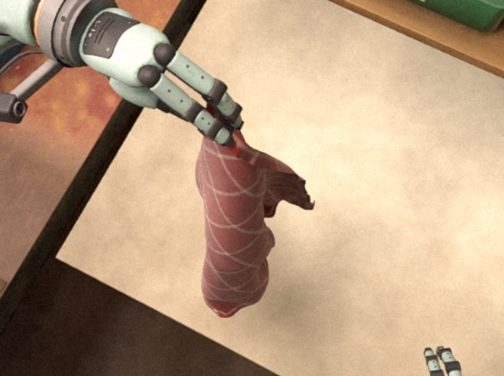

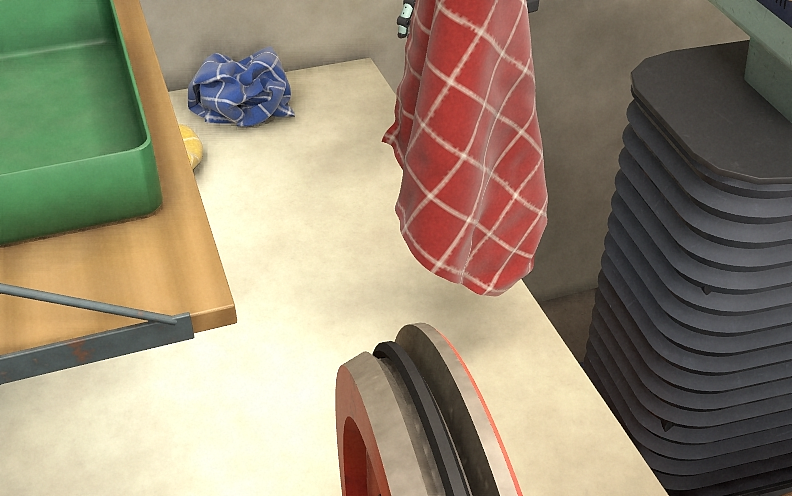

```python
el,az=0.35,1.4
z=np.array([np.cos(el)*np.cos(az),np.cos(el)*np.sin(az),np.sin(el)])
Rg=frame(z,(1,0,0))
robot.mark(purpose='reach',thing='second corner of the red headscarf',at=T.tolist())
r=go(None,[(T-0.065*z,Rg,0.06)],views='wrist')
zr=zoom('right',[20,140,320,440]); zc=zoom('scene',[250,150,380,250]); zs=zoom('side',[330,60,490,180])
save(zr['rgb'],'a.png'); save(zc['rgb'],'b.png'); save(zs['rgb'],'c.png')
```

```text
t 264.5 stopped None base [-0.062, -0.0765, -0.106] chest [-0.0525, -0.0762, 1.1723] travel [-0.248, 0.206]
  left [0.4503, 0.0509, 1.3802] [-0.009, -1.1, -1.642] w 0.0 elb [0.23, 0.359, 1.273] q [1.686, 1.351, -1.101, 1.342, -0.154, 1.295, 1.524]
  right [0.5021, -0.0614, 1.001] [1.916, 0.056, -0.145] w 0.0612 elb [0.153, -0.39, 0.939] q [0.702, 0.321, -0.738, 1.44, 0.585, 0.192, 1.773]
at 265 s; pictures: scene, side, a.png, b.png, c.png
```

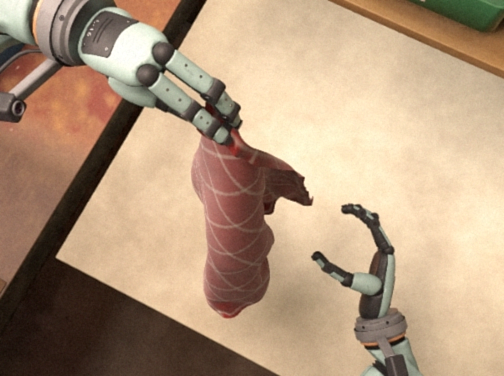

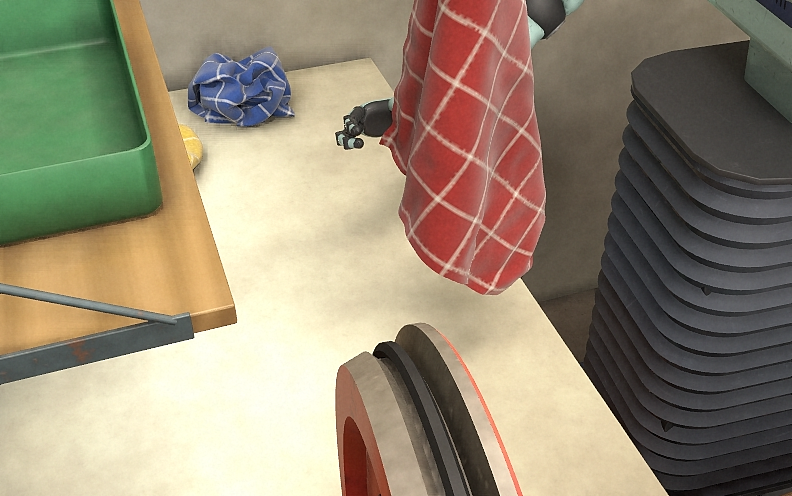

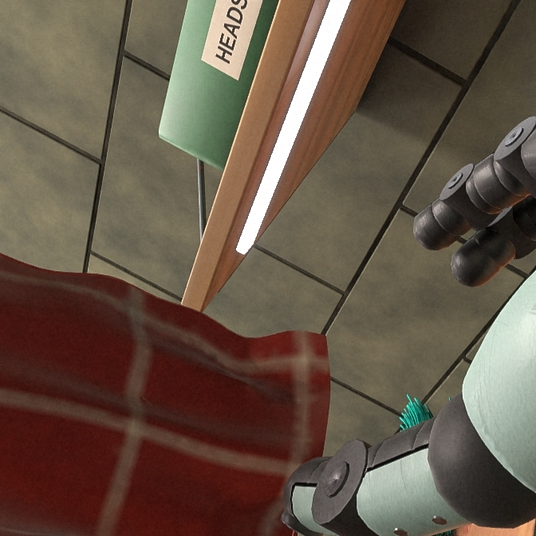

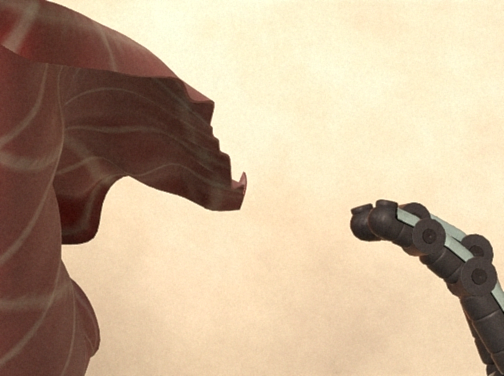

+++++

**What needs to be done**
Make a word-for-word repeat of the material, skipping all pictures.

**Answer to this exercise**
```python
el,az=0.35,1.4
z=np.array([np.cos(el)*np.cos(az),np.cos(el)*np.sin(az),np.sin(el)])
Rg=frame(z,(1,0,0))
robot.mark(purpose='reach',thing='second corner of the red headscarf',at=T.tolist())
r=go(None,[(T-0.065*z,Rg,0.06)],views='wrist')
zr=zoom('right',[20,140,320,440]); zc=zoom('scene',[250,150,380,250]); zs=zoom('side',[330,60,490,180])
save(zr['rgb'],'a.png'); save(zc['rgb'],'b.png'); save(zs['rgb'],'c.png')
```

```text
t 264.5 stopped None base [-0.062, -0.0765, -0.106] chest [-0.0525, -0.0762, 1.1723] travel [-0.248, 0.206]
  left [0.4503, 0.0509, 1.3802] [-0.009, -1.1, -1.642] w 0.0 elb [0.23, 0.359, 1.273] q [1.686, 1.351, -1.101, 1.342, -0.154, 1.295, 1.524]
  right [0.5021, -0.0614, 1.001] [1.916, 0.056, -0.145] w 0.0612 elb [0.153, -0.39, 0.939] q [0.702, 0.321, -0.738, 1.44, 0.585, 0.192, 1.773]
at 265 s; pictures: scene, side, a.png, b.png, c.png
```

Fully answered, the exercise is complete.